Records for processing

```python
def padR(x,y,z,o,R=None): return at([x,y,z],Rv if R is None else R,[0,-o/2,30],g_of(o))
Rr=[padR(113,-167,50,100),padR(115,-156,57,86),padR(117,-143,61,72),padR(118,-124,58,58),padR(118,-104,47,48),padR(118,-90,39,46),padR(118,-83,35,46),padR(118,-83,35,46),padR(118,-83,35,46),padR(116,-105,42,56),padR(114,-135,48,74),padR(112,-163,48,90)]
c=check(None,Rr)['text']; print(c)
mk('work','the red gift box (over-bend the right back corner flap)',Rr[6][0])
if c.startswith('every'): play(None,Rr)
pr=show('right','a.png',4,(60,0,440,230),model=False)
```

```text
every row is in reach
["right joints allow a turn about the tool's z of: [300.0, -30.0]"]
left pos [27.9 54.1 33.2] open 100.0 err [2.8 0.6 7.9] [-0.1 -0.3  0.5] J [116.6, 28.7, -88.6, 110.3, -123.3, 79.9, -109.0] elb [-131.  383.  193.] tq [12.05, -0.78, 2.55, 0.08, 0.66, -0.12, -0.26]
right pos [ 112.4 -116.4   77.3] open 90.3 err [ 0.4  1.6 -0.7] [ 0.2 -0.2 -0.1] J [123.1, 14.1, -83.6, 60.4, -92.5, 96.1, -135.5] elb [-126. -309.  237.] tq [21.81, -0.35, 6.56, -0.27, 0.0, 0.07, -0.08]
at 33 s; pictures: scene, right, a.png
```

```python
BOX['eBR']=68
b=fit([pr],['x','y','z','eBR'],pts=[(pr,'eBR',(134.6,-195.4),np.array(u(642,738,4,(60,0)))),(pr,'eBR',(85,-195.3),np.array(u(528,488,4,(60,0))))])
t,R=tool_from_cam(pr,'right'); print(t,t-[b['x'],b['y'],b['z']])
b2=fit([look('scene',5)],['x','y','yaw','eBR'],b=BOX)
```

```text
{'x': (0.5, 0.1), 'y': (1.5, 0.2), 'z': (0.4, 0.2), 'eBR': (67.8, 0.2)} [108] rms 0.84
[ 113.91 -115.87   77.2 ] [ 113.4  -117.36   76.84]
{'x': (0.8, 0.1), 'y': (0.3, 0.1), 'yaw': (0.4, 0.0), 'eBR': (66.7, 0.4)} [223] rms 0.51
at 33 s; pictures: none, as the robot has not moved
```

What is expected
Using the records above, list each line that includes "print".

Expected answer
c=check(None,Rr)['text']; print(c)
t,R=tool_from_cam(pr,'right'); print(t,t-[b['x'],b['y'],b['z']])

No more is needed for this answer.